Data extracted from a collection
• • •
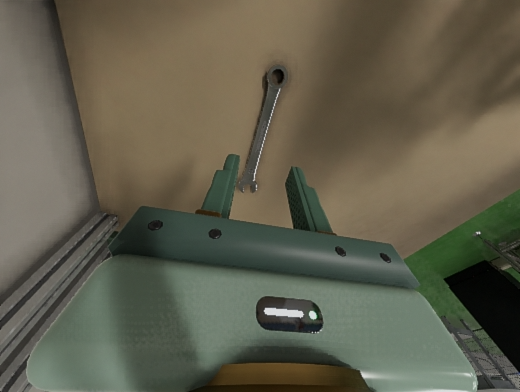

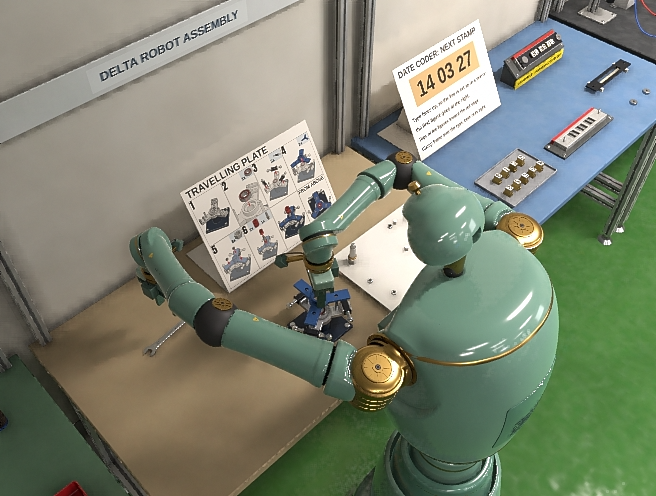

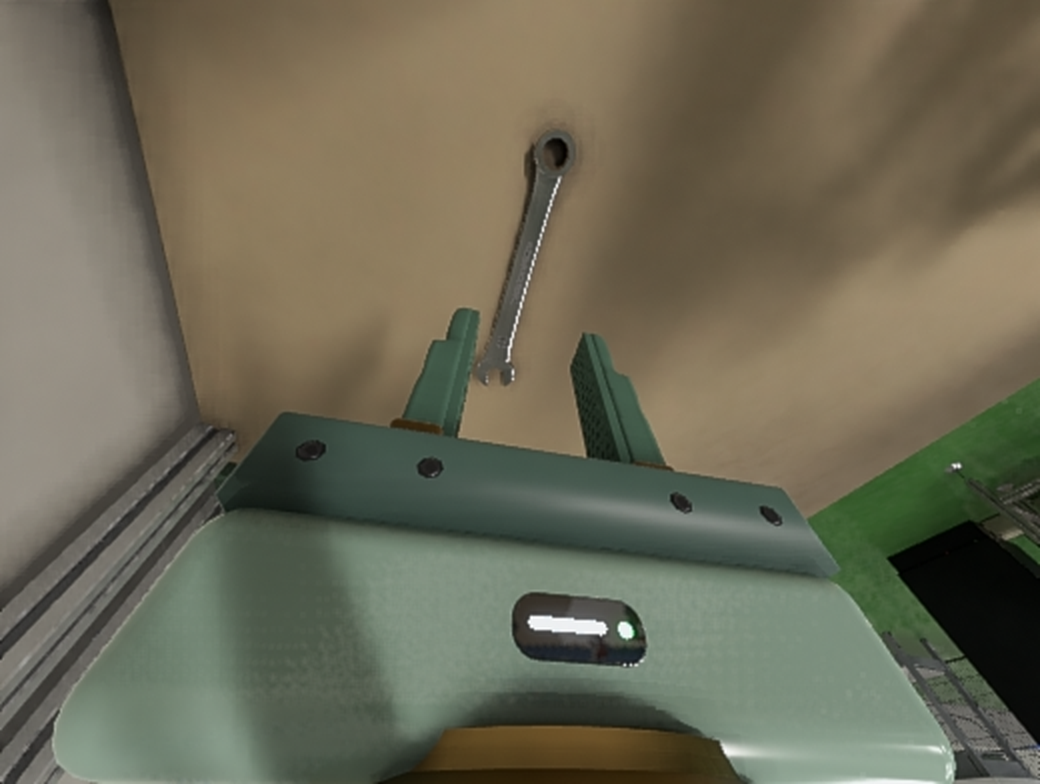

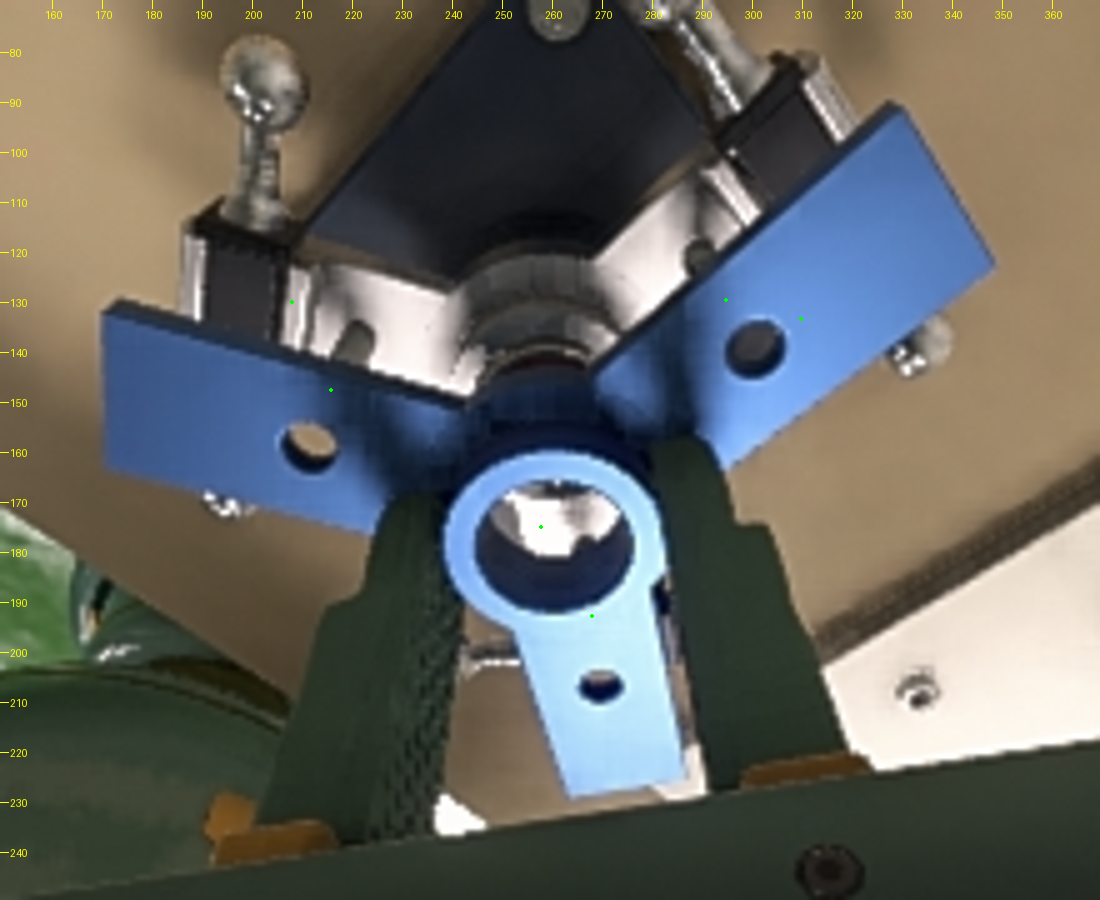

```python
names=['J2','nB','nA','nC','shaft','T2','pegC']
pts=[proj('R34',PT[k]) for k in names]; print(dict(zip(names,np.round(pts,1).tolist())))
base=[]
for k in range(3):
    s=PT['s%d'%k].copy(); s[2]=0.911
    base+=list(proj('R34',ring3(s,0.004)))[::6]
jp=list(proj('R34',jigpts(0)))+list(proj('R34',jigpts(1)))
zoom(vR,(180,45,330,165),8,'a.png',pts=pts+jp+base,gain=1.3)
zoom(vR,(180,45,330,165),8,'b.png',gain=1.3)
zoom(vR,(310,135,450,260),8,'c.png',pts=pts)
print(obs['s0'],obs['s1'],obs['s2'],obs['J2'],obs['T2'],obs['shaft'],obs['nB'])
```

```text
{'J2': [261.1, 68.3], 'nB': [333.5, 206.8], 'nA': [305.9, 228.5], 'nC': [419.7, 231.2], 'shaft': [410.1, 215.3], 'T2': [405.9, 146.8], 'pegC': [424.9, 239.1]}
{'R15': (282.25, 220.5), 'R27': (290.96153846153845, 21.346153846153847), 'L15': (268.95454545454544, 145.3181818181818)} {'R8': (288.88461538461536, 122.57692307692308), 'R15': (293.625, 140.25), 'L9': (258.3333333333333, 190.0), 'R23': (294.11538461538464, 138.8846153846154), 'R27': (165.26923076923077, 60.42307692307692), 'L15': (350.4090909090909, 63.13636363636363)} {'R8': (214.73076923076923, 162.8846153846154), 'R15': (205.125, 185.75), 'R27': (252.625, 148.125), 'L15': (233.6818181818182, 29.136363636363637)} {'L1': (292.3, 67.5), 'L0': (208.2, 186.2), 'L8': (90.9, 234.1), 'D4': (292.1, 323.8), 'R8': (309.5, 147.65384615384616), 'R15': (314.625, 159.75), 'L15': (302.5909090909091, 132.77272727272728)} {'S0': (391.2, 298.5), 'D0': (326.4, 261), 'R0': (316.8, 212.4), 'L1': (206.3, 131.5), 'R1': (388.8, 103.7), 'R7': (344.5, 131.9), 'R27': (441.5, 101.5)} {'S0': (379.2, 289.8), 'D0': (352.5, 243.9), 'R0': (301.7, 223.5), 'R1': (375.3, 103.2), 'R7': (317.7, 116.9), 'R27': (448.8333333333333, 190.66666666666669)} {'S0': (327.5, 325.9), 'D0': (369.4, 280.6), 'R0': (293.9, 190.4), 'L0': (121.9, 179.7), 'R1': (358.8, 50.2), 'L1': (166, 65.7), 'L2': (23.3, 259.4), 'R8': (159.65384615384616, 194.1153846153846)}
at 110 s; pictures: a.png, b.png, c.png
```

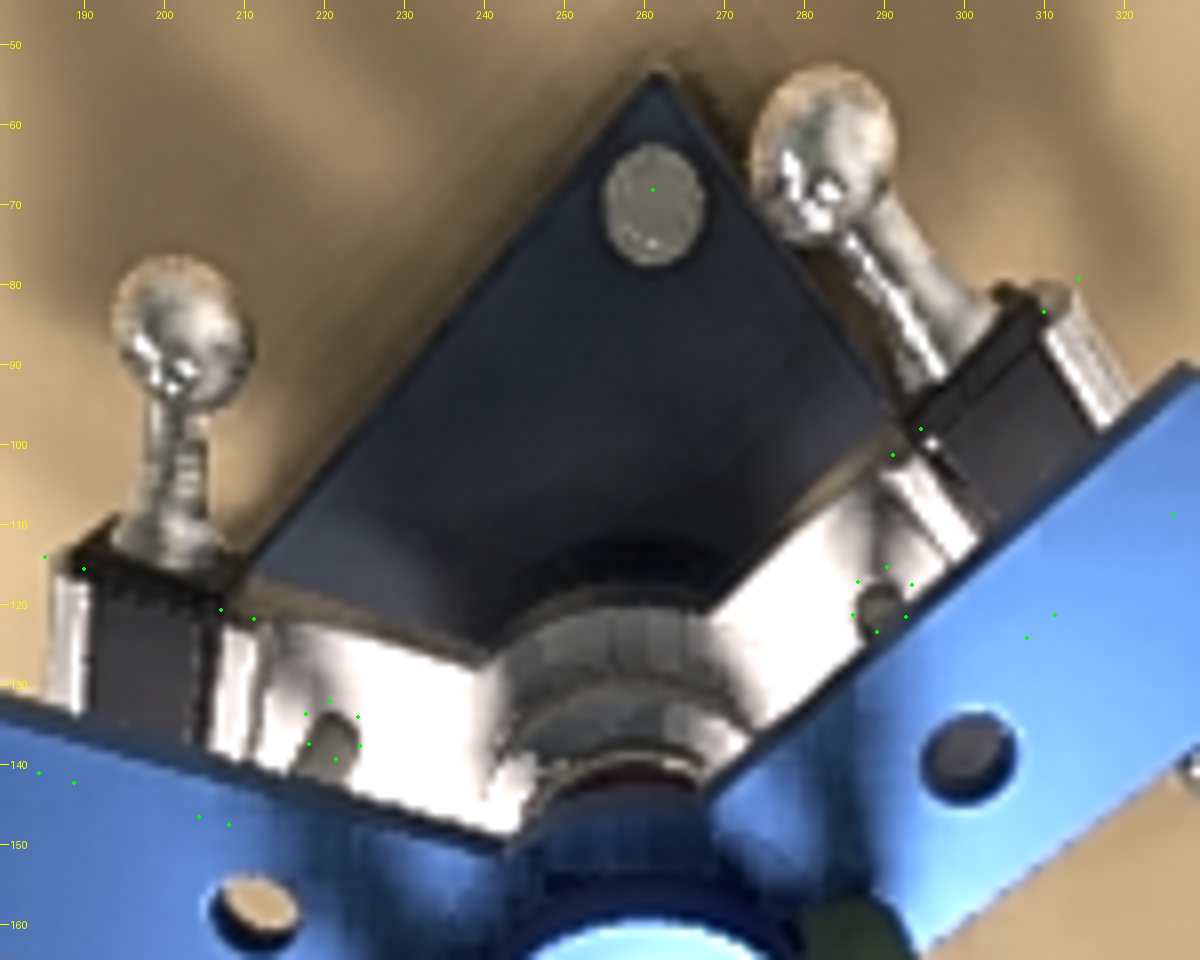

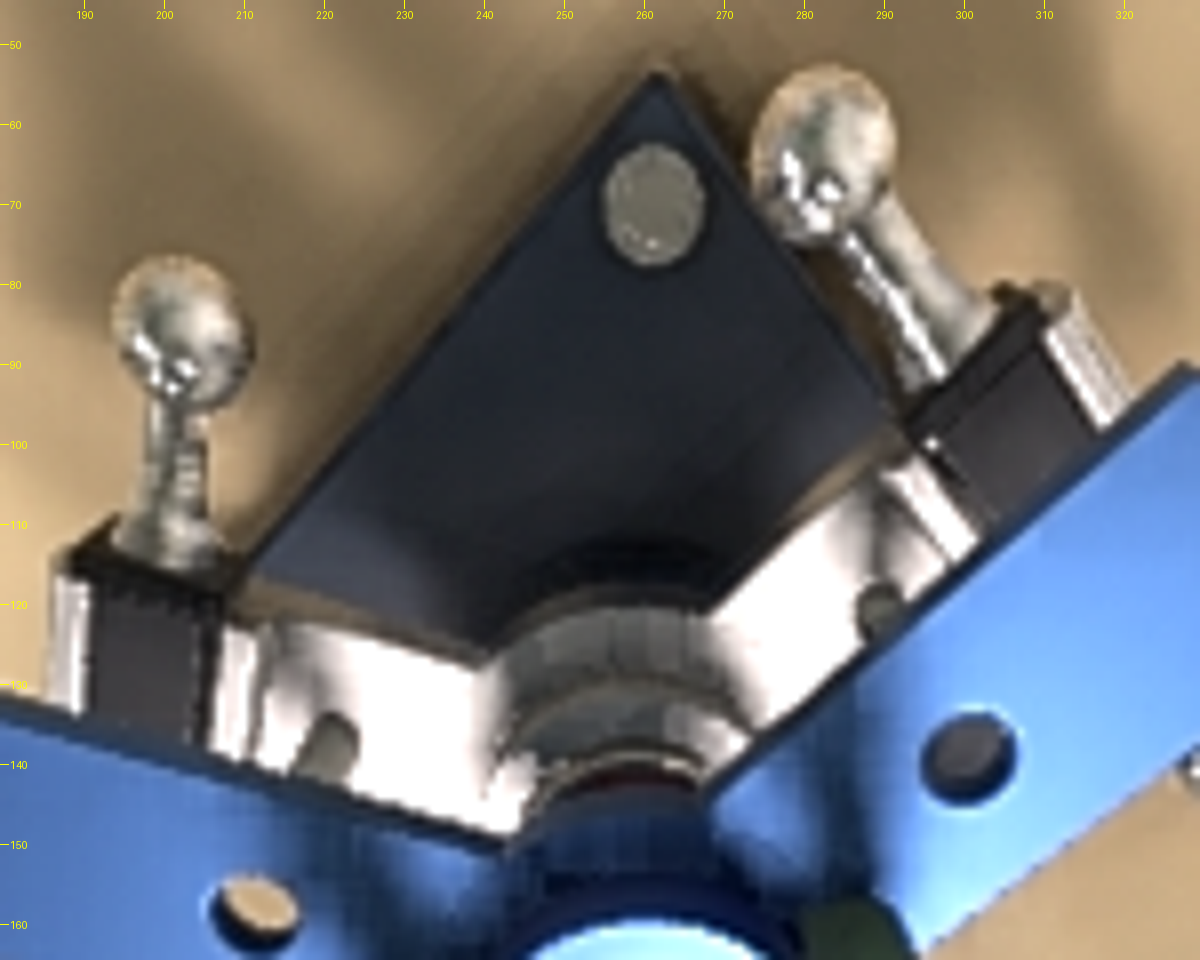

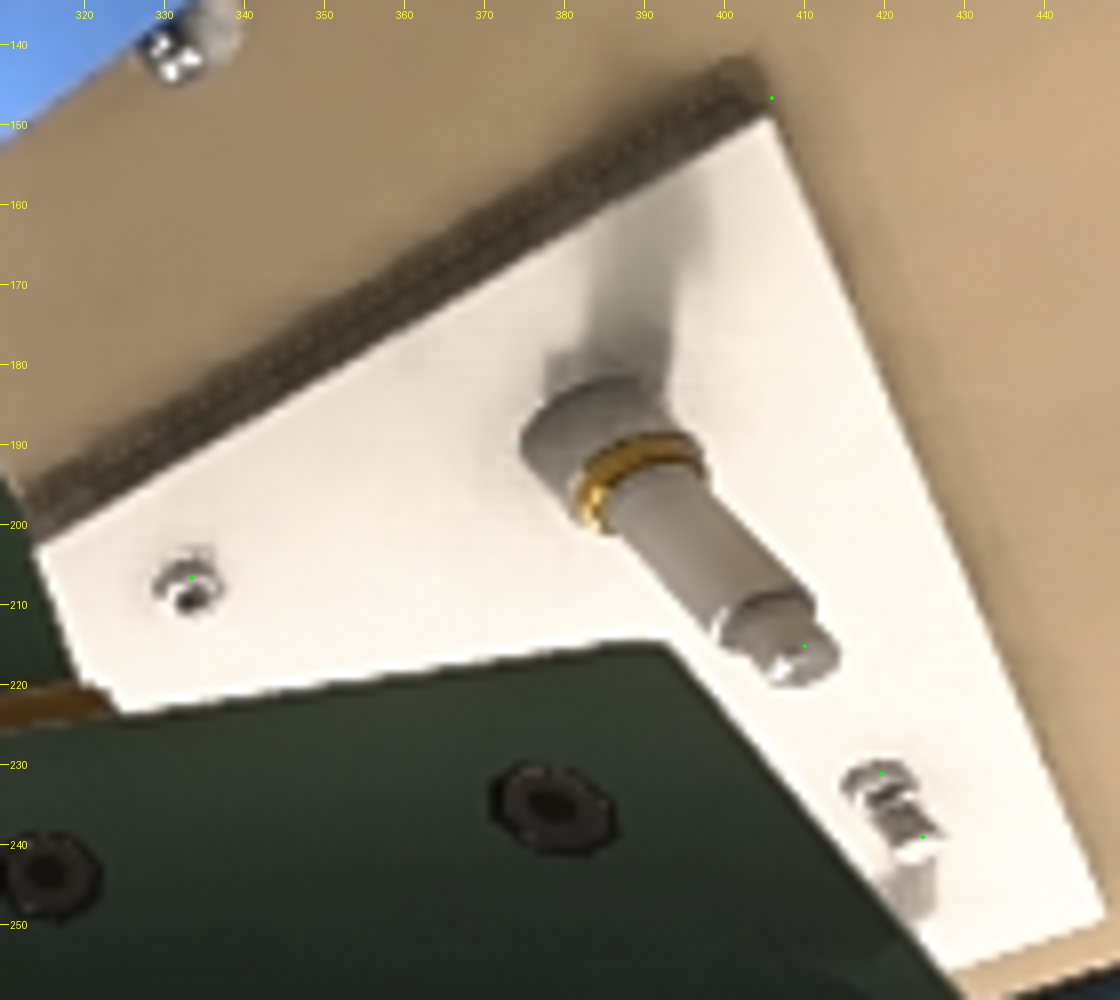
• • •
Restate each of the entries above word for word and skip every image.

```python
names=['J2','nB','nA','nC','shaft','T2','pegC']
pts=[proj('R34',PT[k]) for k in names]; print(dict(zip(names,np.round(pts,1).tolist())))
base=[]
for k in range(3):
    s=PT['s%d'%k].copy(); s[2]=0.911
    base+=list(proj('R34',ring3(s,0.004)))[::6]
jp=list(proj('R34',jigpts(0)))+list(proj('R34',jigpts(1)))
zoom(vR,(180,45,330,165),8,'a.png',pts=pts+jp+base,gain=1.3)
zoom(vR,(180,45,330,165),8,'b.png',gain=1.3)
zoom(vR,(310,135,450,260),8,'c.png',pts=pts)
print(obs['s0'],obs['s1'],obs['s2'],obs['J2'],obs['T2'],obs['shaft'],obs['nB'])
```

```text
{'J2': [261.1, 68.3], 'nB': [333.5, 206.8], 'nA': [305.9, 228.5], 'nC': [419.7, 231.2], 'shaft': [410.1, 215.3], 'T2': [405.9, 146.8], 'pegC': [424.9, 239.1]}
{'R15': (282.25, 220.5), 'R27': (290.96153846153845, 21.346153846153847), 'L15': (268.95454545454544, 145.3181818181818)} {'R8': (288.88461538461536, 122.57692307692308), 'R15': (293.625, 140.25), 'L9': (258.3333333333333, 190.0), 'R23': (294.11538461538464, 138.8846153846154), 'R27': (165.26923076923077, 60.42307692307692), 'L15': (350.4090909090909, 63.13636363636363)} {'R8': (214.73076923076923, 162.8846153846154), 'R15': (205.125, 185.75), 'R27': (252.625, 148.125), 'L15': (233.6818181818182, 29.136363636363637)} {'L1': (292.3, 67.5), 'L0': (208.2, 186.2), 'L8': (90.9, 234.1), 'D4': (292.1, 323.8), 'R8': (309.5, 147.65384615384616), 'R15': (314.625, 159.75), 'L15': (302.5909090909091, 132.77272727272728)} {'S0': (391.2, 298.5), 'D0': (326.4, 261), 'R0': (316.8, 212.4), 'L1': (206.3, 131.5), 'R1': (388.8, 103.7), 'R7': (344.5, 131.9), 'R27': (441.5, 101.5)} {'S0': (379.2, 289.8), 'D0': (352.5, 243.9), 'R0': (301.7, 223.5), 'R1': (375.3, 103.2), 'R7': (317.7, 116.9), 'R27': (448.8333333333333, 190.66666666666669)} {'S0': (327.5, 325.9), 'D0': (369.4, 280.6), 'R0': (293.9, 190.4), 'L0': (121.9, 179.7), 'R1': (358.8, 50.2), 'L1': (166, 65.7), 'L2': (23.3, 259.4), 'R8': (159.65384615384616, 194.1153846153846)}
at 110 s; pictures: a.png, b.png, c.png
```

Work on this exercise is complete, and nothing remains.